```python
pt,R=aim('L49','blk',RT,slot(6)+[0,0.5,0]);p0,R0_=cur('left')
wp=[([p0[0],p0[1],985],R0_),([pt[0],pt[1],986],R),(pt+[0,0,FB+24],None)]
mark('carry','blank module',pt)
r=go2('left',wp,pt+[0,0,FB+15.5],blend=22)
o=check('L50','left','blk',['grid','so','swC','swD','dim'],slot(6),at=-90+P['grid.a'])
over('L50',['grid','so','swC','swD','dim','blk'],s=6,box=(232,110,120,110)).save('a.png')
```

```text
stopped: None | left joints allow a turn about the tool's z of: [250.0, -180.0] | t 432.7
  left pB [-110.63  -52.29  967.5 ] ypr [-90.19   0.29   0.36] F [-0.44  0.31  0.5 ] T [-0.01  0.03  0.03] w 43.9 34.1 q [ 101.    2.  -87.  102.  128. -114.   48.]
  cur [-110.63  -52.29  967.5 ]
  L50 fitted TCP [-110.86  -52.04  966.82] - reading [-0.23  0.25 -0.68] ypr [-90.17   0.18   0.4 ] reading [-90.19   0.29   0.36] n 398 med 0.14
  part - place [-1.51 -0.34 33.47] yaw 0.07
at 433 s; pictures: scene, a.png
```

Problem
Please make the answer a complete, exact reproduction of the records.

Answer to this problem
```python
pt,R=aim('L49','blk',RT,slot(6)+[0,0.5,0]);p0,R0_=cur('left')
wp=[([p0[0],p0[1],985],R0_),([pt[0],pt[1],986],R),(pt+[0,0,FB+24],None)]
mark('carry','blank module',pt)
r=go2('left',wp,pt+[0,0,FB+15.5],blend=22)
o=check('L50','left','blk',['grid','so','swC','swD','dim'],slot(6),at=-90+P['grid.a'])
over('L50',['grid','so','swC','swD','dim','blk'],s=6,box=(232,110,120,110)).save('a.png')
```

```text
stopped: None | left joints allow a turn about the tool's z of: [250.0, -180.0] | t 432.7
  left pB [-110.63  -52.29  967.5 ] ypr [-90.19   0.29   0.36] F [-0.44  0.31  0.5 ] T [-0.01  0.03  0.03] w 43.9 34.1 q [ 101.    2.  -87.  102.  128. -114.   48.]
  cur [-110.63  -52.29  967.5 ]
  L50 fitted TCP [-110.86  -52.04  966.82] - reading [-0.23  0.25 -0.68] ypr [-90.17   0.18   0.4 ] reading [-90.19   0.29   0.36] n 398 med 0.14
  part - place [-1.51 -0.34 33.47] yaw 0.07
at 433 s; pictures: scene, a.png
```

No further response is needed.